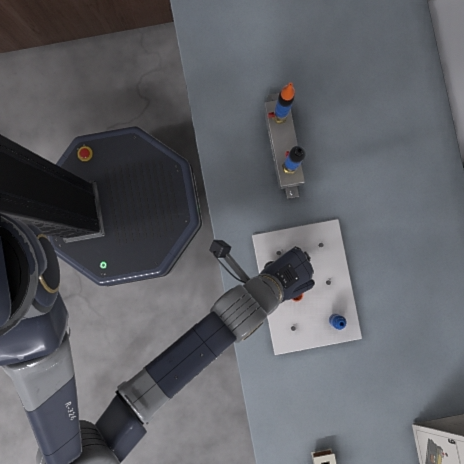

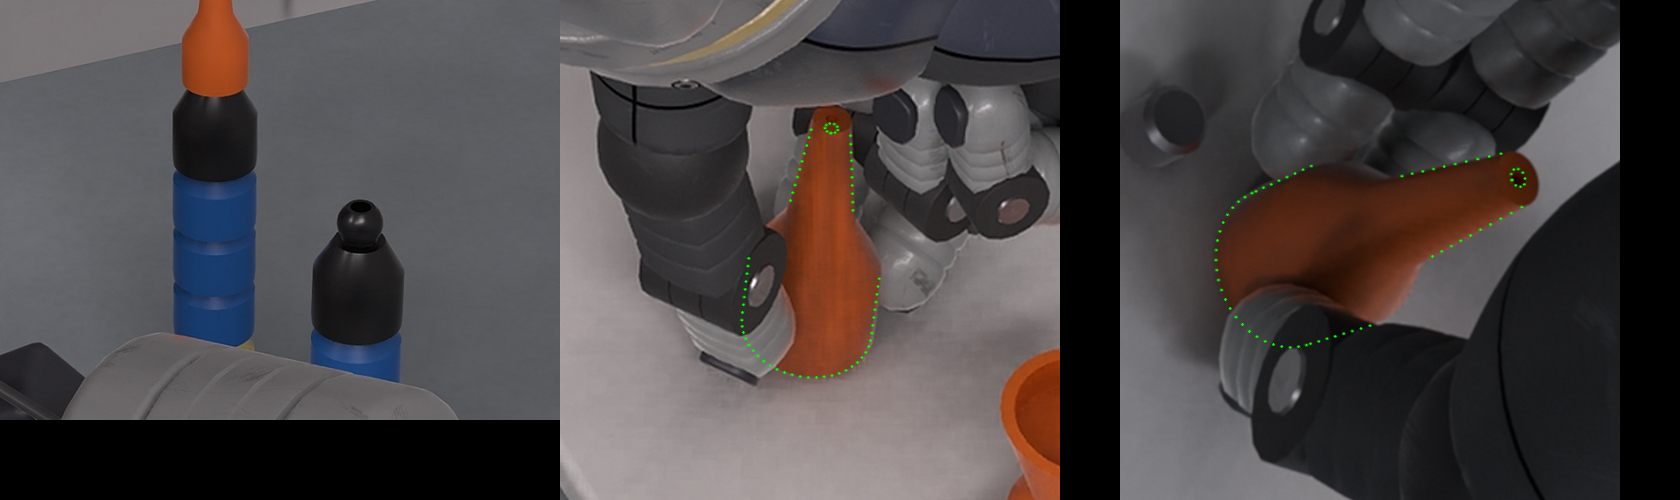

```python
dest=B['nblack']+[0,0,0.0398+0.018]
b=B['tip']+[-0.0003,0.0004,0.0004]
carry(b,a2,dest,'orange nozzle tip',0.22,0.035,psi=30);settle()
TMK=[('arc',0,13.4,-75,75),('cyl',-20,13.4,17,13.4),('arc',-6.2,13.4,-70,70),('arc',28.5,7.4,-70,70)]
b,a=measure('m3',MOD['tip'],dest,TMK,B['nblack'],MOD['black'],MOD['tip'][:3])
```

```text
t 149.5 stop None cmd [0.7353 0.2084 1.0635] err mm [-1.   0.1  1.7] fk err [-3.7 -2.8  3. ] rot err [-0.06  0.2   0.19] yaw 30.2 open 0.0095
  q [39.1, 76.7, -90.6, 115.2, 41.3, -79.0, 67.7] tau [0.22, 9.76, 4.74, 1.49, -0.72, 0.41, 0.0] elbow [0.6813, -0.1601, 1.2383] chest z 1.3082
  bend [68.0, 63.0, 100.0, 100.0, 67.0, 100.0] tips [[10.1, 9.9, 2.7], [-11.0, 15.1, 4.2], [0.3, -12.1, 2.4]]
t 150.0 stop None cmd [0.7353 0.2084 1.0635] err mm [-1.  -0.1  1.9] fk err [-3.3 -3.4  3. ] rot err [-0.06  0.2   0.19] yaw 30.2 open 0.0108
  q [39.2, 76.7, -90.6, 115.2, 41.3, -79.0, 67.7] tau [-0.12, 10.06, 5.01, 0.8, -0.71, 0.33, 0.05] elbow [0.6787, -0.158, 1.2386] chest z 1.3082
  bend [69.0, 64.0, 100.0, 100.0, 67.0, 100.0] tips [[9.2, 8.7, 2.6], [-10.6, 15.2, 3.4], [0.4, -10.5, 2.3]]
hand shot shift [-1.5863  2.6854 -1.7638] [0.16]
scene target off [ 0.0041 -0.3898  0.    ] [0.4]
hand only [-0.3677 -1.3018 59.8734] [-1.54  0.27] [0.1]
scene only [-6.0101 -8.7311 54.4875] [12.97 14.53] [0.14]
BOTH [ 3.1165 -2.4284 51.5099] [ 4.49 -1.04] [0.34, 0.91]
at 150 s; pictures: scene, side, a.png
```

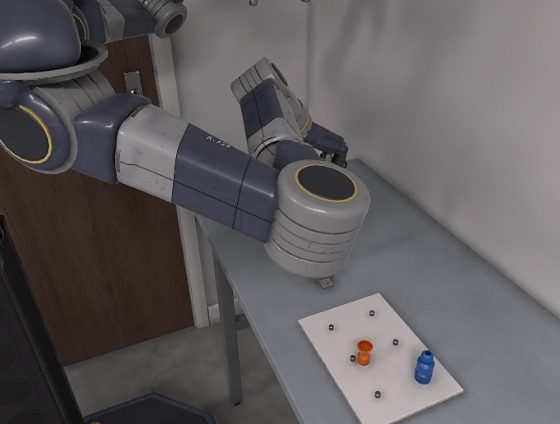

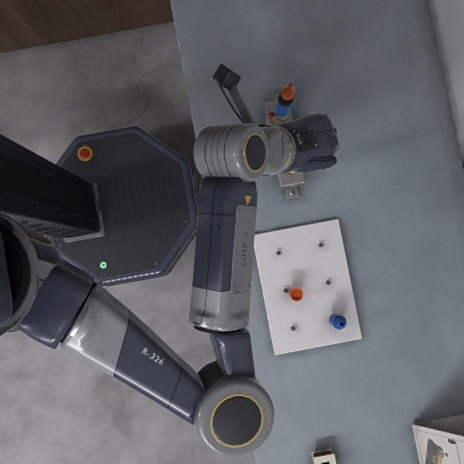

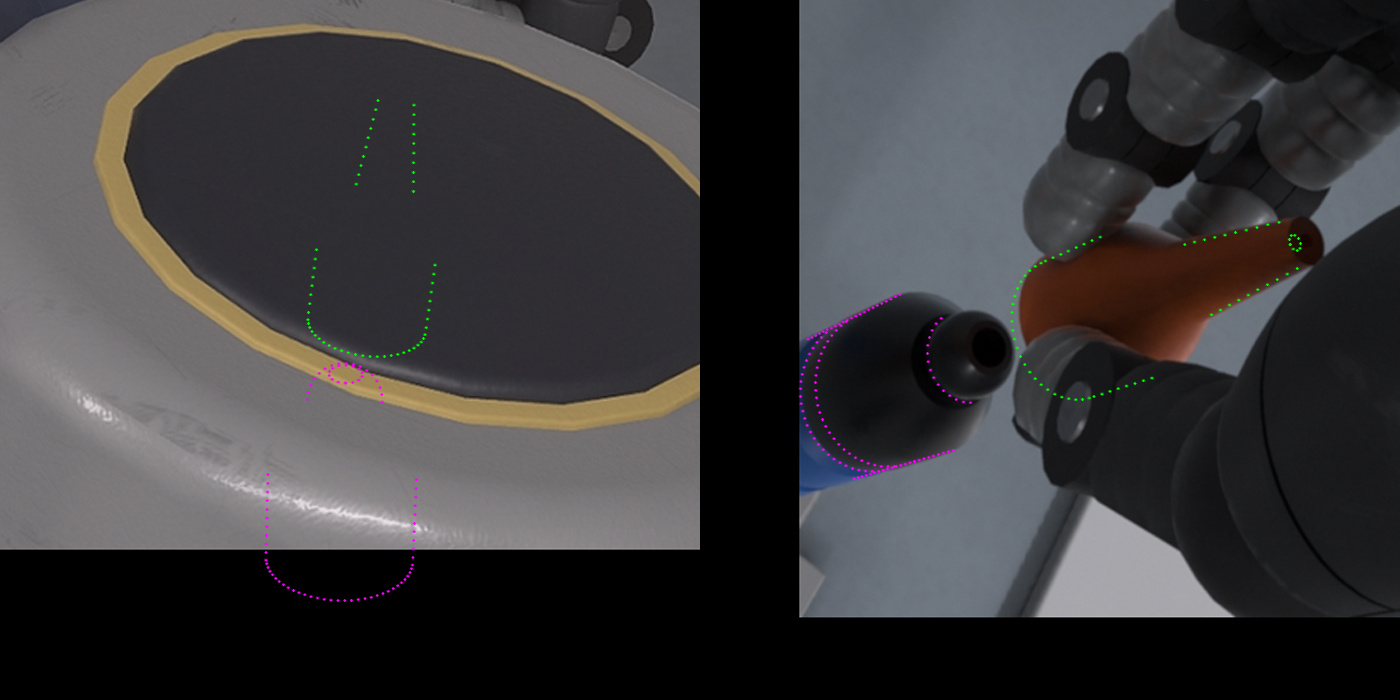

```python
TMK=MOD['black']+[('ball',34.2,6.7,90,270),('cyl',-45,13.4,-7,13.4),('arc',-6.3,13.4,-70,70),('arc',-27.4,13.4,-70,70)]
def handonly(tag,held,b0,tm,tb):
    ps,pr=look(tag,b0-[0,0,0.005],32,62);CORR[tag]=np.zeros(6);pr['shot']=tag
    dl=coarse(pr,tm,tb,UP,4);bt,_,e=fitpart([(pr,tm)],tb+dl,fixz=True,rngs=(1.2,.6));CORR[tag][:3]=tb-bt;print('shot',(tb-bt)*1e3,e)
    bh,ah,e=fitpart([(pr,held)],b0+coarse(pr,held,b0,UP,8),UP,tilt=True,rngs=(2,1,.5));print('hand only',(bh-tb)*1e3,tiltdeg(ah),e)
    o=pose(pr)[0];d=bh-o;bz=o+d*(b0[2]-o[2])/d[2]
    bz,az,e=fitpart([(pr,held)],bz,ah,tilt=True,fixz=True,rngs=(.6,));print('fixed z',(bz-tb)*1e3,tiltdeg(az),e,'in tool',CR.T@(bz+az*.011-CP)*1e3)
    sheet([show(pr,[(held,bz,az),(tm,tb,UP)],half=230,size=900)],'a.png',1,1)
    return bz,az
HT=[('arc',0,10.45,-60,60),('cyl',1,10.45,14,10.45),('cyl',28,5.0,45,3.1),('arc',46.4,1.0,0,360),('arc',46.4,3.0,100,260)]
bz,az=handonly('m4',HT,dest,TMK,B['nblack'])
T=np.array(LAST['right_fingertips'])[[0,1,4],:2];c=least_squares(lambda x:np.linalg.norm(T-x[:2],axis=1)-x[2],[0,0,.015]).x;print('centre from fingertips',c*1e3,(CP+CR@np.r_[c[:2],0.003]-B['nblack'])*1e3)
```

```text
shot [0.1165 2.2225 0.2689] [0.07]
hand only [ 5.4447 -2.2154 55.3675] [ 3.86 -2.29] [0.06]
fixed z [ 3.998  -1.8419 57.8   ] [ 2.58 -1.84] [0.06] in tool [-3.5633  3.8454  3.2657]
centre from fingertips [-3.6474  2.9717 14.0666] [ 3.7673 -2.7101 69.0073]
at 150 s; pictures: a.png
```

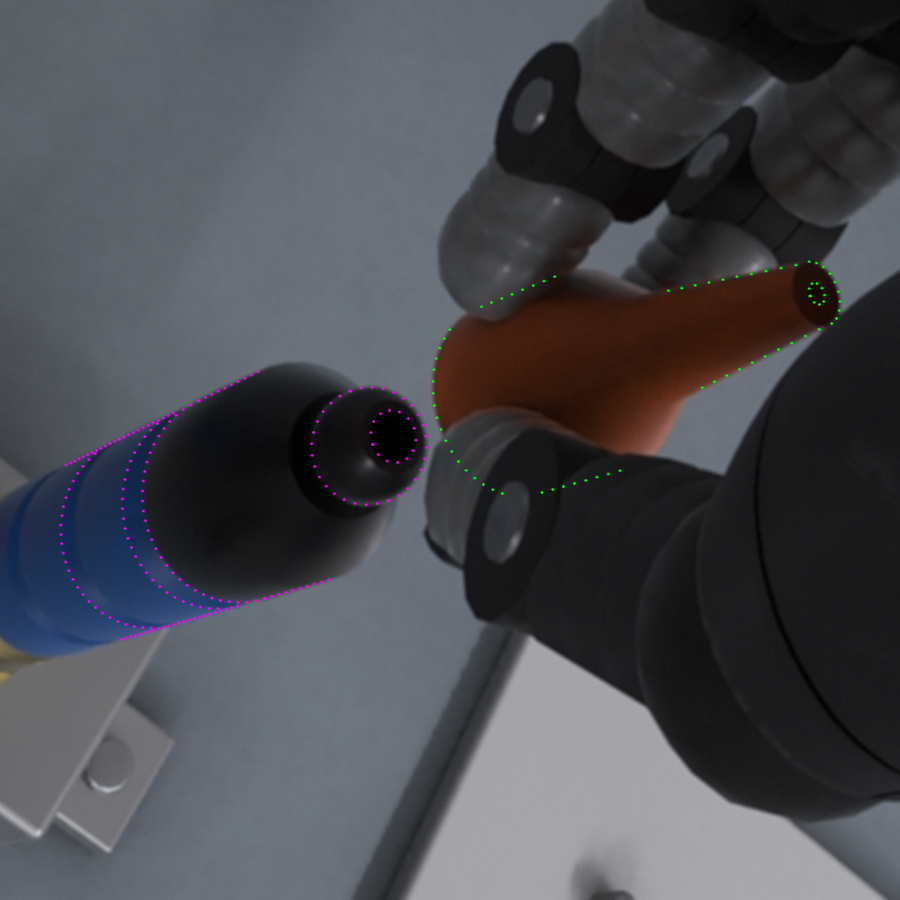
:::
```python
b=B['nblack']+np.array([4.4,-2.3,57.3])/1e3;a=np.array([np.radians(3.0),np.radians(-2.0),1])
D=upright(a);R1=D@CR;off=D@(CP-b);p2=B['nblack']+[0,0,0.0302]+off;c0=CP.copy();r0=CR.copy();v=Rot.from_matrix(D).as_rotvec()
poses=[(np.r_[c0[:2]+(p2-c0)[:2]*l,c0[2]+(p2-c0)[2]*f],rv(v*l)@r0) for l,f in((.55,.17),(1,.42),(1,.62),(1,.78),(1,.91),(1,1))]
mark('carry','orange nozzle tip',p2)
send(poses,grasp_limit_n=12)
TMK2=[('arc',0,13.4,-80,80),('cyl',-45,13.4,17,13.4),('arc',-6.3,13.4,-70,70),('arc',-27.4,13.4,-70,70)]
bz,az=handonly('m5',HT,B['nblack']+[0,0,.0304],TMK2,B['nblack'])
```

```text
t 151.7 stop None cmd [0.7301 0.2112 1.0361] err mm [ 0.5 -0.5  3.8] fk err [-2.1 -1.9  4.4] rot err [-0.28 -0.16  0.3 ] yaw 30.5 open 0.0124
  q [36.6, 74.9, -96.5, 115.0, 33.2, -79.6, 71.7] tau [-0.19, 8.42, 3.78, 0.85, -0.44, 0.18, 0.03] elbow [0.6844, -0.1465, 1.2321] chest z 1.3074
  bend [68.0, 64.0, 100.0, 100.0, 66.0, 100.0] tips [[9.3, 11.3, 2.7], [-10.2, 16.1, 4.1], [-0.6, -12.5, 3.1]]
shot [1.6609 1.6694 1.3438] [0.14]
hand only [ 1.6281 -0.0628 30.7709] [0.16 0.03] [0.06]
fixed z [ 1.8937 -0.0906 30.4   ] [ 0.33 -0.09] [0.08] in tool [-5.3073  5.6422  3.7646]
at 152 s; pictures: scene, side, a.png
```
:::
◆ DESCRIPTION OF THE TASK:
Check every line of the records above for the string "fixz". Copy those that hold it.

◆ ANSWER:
    dl=coarse(pr,tm,tb,UP,4);bt,_,e=fitpart([(pr,tm)],tb+dl,fixz=True,rngs=(1.2,.6));CORR[tag][:3]=tb-bt;print('shot',(tb-bt)*1e3,e)
    bz,az,e=fitpart([(pr,held)],bz,ah,tilt=True,fixz=True,rngs=(.6,));print('fixed z',(bz-tb)*1e3,tiltdeg(az),e,'in tool',CR.T@(bz+az*.011-CP)*1e3)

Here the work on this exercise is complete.